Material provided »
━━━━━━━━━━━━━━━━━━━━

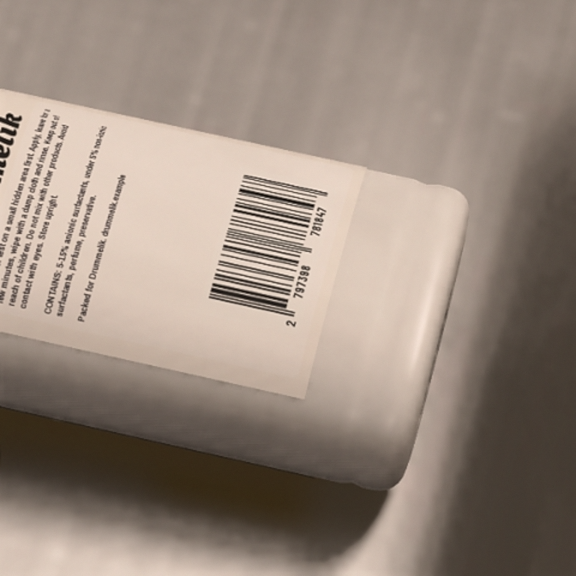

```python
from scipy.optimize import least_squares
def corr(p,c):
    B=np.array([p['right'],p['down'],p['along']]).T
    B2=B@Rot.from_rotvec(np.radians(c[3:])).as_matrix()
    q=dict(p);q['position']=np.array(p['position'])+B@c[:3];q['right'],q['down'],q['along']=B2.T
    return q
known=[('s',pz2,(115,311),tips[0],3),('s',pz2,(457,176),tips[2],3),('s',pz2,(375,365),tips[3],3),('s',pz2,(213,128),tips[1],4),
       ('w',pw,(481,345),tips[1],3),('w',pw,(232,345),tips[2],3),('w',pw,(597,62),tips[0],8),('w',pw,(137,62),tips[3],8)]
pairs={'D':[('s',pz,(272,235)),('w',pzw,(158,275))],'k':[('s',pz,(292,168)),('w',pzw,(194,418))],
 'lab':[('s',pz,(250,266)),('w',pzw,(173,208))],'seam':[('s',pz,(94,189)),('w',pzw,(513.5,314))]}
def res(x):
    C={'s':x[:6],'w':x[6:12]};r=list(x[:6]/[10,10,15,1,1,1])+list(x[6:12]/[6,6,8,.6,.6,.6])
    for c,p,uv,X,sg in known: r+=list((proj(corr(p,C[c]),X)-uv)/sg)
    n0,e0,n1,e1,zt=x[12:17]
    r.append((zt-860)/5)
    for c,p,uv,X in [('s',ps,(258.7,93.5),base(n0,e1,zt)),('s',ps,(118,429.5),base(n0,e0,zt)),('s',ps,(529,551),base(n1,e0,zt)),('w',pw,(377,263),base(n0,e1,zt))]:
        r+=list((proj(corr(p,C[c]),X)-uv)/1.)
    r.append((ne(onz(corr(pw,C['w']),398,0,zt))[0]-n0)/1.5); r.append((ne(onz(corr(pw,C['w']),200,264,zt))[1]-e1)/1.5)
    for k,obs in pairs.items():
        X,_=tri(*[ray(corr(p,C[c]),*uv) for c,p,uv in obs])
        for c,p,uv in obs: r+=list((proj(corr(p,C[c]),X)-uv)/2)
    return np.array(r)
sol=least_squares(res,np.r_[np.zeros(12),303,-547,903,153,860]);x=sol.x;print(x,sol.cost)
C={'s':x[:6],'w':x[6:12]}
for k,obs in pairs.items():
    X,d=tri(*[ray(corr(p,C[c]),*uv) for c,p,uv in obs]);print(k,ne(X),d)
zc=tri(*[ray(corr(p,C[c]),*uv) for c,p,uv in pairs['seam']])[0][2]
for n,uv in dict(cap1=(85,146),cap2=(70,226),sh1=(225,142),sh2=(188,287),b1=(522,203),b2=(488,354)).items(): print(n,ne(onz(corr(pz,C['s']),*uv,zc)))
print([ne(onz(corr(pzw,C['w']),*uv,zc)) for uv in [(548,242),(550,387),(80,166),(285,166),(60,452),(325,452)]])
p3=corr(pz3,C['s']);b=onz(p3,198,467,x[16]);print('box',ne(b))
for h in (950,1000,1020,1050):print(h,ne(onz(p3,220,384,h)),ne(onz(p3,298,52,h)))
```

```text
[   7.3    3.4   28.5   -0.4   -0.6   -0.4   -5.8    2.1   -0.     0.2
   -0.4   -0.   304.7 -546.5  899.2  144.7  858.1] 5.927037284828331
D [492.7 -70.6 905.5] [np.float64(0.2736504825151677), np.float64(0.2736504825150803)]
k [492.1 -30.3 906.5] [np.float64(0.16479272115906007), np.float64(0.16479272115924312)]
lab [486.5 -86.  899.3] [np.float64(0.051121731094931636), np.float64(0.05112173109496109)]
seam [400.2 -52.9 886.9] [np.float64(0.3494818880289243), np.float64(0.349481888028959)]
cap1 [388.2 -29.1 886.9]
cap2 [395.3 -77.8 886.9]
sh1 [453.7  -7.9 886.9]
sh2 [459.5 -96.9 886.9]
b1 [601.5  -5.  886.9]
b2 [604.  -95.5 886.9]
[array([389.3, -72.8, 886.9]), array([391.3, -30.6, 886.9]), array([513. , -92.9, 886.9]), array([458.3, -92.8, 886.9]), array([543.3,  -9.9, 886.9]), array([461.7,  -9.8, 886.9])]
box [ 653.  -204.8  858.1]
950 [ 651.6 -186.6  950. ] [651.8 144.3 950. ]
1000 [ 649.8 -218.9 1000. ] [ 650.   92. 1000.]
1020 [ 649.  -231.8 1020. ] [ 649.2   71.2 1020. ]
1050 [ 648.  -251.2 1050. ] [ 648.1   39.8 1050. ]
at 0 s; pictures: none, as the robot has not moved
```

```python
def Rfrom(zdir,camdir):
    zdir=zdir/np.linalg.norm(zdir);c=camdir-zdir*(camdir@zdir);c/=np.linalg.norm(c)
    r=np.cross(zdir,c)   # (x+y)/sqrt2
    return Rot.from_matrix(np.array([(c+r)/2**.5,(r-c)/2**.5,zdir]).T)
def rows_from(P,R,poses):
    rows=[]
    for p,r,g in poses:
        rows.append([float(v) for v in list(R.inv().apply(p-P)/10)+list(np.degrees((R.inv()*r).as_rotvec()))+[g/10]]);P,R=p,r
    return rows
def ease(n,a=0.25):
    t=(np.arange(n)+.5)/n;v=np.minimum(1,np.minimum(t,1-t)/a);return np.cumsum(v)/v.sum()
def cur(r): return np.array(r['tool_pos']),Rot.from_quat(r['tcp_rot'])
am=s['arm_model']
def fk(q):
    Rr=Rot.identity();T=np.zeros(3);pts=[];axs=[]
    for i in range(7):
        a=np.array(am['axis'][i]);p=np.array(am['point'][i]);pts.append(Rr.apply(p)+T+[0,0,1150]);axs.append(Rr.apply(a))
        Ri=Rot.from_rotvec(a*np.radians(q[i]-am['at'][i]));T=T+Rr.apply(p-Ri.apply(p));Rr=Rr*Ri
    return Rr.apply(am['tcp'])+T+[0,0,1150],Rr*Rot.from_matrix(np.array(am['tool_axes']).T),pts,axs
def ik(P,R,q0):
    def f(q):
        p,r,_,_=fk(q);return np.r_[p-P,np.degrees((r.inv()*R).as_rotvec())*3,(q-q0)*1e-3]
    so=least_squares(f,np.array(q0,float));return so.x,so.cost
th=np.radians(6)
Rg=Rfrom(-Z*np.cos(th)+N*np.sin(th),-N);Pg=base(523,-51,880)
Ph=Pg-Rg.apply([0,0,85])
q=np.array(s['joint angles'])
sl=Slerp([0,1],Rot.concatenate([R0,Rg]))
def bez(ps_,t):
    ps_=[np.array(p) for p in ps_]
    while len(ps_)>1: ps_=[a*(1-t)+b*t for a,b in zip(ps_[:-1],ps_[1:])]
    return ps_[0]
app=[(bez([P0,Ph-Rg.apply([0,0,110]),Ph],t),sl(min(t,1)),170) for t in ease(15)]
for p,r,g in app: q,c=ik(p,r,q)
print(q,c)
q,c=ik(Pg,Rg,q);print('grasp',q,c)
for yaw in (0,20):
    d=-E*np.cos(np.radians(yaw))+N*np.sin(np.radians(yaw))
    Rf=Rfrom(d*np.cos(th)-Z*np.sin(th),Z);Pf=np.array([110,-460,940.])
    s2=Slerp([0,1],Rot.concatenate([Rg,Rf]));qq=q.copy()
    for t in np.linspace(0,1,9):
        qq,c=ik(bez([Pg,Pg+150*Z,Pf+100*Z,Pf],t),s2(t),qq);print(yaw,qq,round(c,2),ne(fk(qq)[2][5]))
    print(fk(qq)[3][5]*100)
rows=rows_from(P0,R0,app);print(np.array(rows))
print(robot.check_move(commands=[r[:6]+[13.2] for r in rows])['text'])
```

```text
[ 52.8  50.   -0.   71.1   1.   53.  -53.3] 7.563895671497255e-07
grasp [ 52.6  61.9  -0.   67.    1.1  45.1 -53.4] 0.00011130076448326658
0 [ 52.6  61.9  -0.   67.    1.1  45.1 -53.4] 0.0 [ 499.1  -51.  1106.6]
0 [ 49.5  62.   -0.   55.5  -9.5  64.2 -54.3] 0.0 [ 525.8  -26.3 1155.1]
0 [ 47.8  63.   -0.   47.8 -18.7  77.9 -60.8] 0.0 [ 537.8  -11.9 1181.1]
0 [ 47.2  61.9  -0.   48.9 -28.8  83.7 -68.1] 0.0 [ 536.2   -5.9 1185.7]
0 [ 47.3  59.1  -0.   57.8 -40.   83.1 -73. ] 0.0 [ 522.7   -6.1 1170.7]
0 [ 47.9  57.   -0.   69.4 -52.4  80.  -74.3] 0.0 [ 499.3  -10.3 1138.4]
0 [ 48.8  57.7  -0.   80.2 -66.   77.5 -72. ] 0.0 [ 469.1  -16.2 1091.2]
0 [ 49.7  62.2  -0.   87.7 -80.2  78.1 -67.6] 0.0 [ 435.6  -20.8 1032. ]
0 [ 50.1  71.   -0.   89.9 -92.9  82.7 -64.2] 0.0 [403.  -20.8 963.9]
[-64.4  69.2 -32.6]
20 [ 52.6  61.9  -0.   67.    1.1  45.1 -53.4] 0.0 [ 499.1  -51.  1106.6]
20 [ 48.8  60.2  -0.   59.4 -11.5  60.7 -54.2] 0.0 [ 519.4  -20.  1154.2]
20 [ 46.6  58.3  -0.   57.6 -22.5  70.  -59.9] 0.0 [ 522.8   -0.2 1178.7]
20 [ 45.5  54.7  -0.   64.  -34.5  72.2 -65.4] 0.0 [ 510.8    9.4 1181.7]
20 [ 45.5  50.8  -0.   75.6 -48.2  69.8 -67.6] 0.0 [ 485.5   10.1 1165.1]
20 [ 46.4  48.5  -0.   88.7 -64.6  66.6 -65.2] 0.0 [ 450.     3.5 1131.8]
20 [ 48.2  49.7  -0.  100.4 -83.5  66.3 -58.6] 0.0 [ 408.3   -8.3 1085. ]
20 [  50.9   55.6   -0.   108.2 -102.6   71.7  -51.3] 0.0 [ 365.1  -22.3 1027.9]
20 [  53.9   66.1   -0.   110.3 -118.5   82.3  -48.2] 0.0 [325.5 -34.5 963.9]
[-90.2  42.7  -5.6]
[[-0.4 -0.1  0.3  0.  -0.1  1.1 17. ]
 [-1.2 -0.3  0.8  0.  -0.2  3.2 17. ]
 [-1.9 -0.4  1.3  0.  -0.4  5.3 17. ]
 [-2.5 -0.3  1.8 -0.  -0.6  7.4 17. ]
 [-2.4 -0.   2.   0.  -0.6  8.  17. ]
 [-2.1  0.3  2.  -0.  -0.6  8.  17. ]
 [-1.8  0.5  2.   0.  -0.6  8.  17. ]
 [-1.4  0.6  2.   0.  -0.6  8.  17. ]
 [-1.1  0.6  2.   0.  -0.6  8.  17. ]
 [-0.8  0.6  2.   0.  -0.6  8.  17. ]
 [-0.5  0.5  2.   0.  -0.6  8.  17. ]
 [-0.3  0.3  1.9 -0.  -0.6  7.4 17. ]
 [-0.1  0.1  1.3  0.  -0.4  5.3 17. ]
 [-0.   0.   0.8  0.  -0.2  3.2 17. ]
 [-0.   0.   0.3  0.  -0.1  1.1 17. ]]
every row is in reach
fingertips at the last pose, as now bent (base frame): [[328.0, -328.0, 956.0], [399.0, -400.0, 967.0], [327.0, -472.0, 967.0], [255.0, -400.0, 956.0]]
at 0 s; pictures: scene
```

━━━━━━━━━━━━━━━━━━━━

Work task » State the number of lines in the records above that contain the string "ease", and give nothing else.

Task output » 2